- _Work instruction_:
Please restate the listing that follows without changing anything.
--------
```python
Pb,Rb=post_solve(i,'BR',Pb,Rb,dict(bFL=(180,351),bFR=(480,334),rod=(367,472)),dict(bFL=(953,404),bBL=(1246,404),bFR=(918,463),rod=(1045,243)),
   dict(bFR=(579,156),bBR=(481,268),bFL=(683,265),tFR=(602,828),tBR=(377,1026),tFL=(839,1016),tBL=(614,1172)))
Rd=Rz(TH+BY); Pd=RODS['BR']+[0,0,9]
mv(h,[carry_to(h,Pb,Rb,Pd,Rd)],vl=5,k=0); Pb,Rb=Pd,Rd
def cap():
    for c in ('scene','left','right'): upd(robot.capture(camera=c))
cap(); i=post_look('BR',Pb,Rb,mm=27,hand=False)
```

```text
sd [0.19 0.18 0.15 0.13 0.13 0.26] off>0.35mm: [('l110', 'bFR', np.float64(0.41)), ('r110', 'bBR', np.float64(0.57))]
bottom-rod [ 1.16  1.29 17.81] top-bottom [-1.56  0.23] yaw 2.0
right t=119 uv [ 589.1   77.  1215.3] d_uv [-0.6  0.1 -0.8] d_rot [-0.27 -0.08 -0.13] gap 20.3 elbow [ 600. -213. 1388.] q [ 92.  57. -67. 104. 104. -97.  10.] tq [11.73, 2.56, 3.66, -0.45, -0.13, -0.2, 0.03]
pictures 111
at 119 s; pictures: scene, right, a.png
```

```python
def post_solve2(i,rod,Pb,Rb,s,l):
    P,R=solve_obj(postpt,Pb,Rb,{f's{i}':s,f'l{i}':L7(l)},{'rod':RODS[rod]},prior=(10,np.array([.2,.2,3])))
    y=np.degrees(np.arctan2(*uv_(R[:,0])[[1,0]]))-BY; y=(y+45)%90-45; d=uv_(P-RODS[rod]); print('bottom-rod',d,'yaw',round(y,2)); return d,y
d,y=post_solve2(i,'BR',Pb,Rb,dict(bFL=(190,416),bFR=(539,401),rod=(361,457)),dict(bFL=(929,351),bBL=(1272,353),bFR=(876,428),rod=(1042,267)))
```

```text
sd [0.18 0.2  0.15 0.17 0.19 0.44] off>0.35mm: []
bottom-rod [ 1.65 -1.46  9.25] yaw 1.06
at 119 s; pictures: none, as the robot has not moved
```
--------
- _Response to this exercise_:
```python
Pb,Rb=post_solve(i,'BR',Pb,Rb,dict(bFL=(180,351),bFR=(480,334),rod=(367,472)),dict(bFL=(953,404),bBL=(1246,404),bFR=(918,463),rod=(1045,243)),
   dict(bFR=(579,156),bBR=(481,268),bFL=(683,265),tFR=(602,828),tBR=(377,1026),tFL=(839,1016),tBL=(614,1172)))
Rd=Rz(TH+BY); Pd=RODS['BR']+[0,0,9]
mv(h,[carry_to(h,Pb,Rb,Pd,Rd)],vl=5,k=0); Pb,Rb=Pd,Rd
def cap():
    for c in ('scene','left','right'): upd(robot.capture(camera=c))
cap(); i=post_look('BR',Pb,Rb,mm=27,hand=False)
```

```text
sd [0.19 0.18 0.15 0.13 0.13 0.26] off>0.35mm: [('l110', 'bFR', np.float64(0.41)), ('r110', 'bBR', np.float64(0.57))]
bottom-rod [ 1.16  1.29 17.81] top-bottom [-1.56  0.23] yaw 2.0
right t=119 uv [ 589.1   77.  1215.3] d_uv [-0.6  0.1 -0.8] d_rot [-0.27 -0.08 -0.13] gap 20.3 elbow [ 600. -213. 1388.] q [ 92.  57. -67. 104. 104. -97.  10.] tq [11.73, 2.56, 3.66, -0.45, -0.13, -0.2, 0.03]
pictures 111
at 119 s; pictures: scene, right, a.png
```

```python
def post_solve2(i,rod,Pb,Rb,s,l):
    P,R=solve_obj(postpt,Pb,Rb,{f's{i}':s,f'l{i}':L7(l)},{'rod':RODS[rod]},prior=(10,np.array([.2,.2,3])))
    y=np.degrees(np.arctan2(*uv_(R[:,0])[[1,0]]))-BY; y=(y+45)%90-45; d=uv_(P-RODS[rod]); print('bottom-rod',d,'yaw',round(y,2)); return d,y
d,y=post_solve2(i,'BR',Pb,Rb,dict(bFL=(190,416),bFR=(539,401),rod=(361,457)),dict(bFL=(929,351),bBL=(1272,353),bFR=(876,428),rod=(1042,267)))
```

```text
sd [0.18 0.2  0.15 0.17 0.19 0.44] off>0.35mm: []
bottom-rod [ 1.65 -1.46  9.25] yaw 1.06
at 119 s; pictures: none, as the robot has not moved
```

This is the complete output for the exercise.